When we see someone our age driving by in a flashy sports car or on a brand new motorcycle, we look at each other for a moment and notice that for that person his / her childhood dream has come true.
However, material matters never appealed to me. I may like a sports car or a motorcycle, but longing for it is something completely different. I can understand that for that person his / her dream has come true. A dream come true, that is the most beautiful thing there is! For myself my dream came true the day I recognized Rita as my twin soul.
I can still remember, I must have been about 14-15 years old, I longed very strongly for a relationship. The moment I felt most abandoned, I got an image of a girl in a flash, we were in each other's arms. The feeling was so intense, so loving that the feeling of abandonment was simply gone at that moment.

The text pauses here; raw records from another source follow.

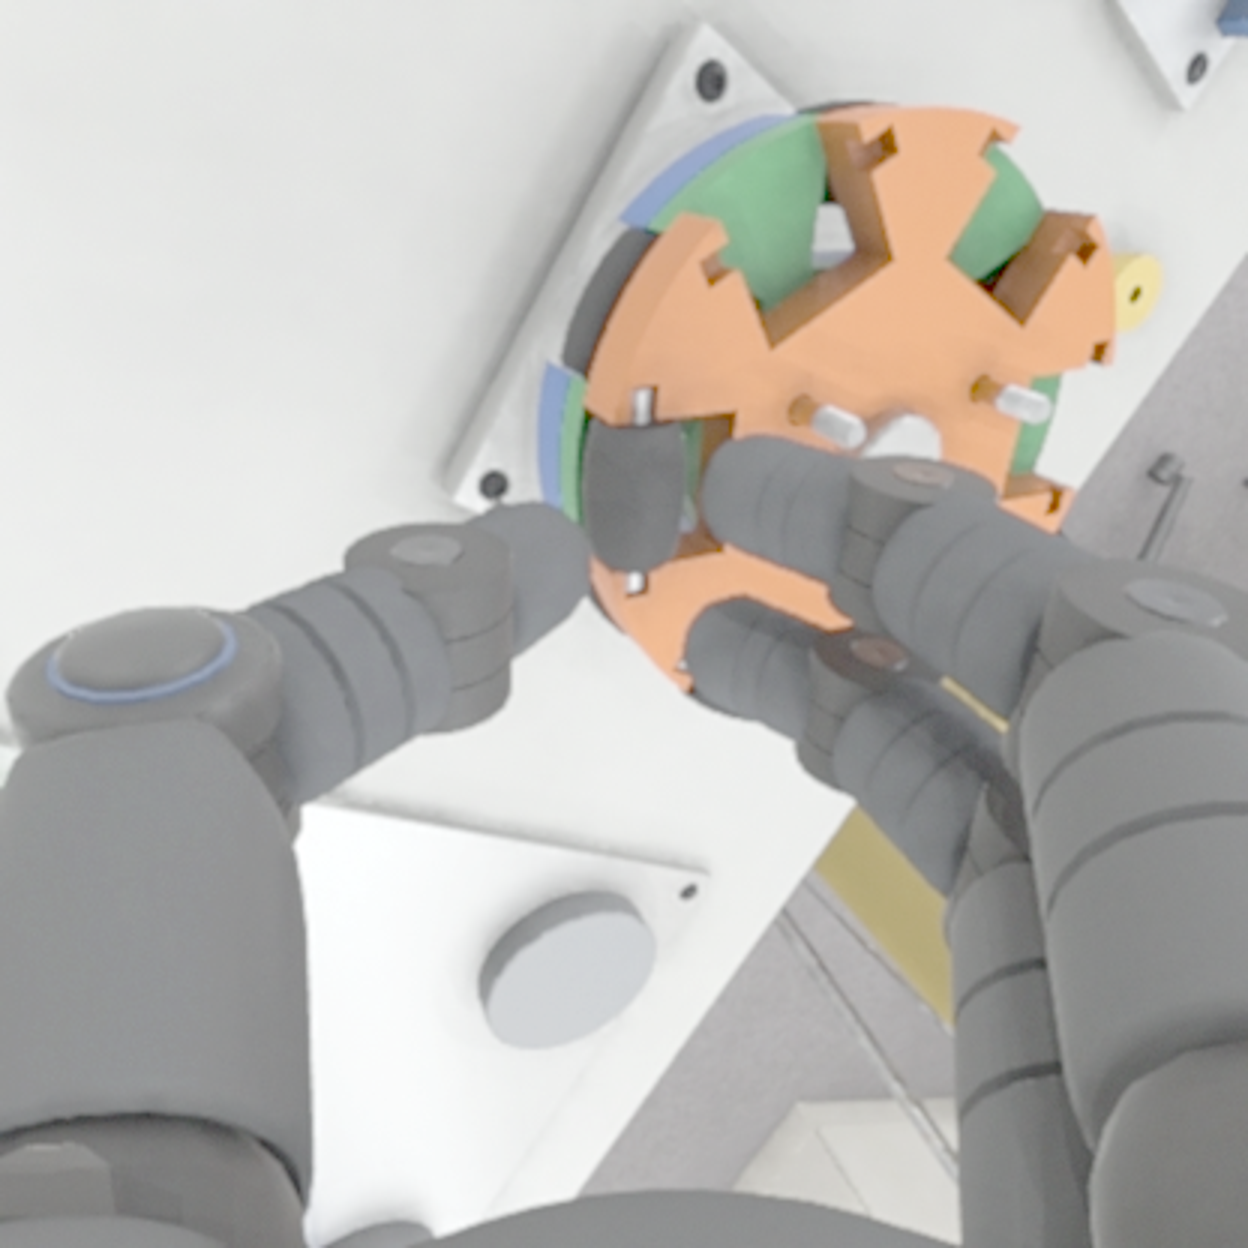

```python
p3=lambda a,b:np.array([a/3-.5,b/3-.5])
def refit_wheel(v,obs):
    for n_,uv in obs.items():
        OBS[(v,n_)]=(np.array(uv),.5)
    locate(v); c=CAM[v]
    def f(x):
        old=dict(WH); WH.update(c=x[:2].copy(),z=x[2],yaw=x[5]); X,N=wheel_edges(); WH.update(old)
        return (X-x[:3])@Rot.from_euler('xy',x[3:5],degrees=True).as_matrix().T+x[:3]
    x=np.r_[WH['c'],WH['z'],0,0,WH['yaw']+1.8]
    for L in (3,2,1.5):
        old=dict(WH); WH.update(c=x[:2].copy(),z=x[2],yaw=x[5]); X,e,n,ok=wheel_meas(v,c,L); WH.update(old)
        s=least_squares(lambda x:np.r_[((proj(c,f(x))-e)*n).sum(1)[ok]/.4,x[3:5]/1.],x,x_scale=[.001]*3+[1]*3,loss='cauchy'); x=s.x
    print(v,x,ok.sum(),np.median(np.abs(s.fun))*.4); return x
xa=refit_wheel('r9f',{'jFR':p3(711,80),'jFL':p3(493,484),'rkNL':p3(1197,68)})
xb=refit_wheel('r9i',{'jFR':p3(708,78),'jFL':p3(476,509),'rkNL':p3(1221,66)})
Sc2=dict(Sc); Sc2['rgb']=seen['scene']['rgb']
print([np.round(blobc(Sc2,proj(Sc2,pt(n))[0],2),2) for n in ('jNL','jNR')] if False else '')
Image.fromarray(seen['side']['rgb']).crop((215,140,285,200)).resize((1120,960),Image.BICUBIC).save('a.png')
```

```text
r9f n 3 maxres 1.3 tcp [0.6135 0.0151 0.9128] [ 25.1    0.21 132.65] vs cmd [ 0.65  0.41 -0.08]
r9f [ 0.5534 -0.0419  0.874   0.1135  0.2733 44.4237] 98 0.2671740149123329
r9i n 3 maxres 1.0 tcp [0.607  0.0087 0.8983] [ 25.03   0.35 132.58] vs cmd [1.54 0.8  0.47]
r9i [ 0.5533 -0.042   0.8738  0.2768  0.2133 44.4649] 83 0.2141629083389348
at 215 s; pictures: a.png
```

I tried to find this feeling in every relationship that I had since. In none of them, I could find the energy of that feeling. Not that those relationships were bad. But that special feeling was not there, that click, that warmth was missing. I was uncomfortable in these relationships. That was not the fault of my then partners, because they also tried to find their niche within the relationship we had. Each one of these relationships was destined to end.
Other possible partner
During these relationships, I kept looking for another possible partner with whom I could finally share that feeling. I often felt ashamed about these feelings. Someone once asked me; "Why is it that during a relationship, even if it is good, one keeps looking for a possible better relationship?". Apparently this person had the same feeling but I had to fail to answer. Now, years later, I know better. When twin souls incarnate at the same time they keep looking for each other, there is no other relationship that can match that, no matter how hard one tries.
A dream come true
The feeling of being abandoned can lead to the darkest thoughts you can ever have. Each time I was advised from inside myself to wait and do nothing crazy because there were still beautiful things waiting for me. Without knowing what it was that prompted me, I persisted all this time. Until finally in 2005 my boyhood dream came true. Now I am sure it is my own "Knowing" that has faithfully supported me through the most difficult times of my life.
Eddy, as well as Rita to whom I owe so much, thanks to her I am the "man" I am today.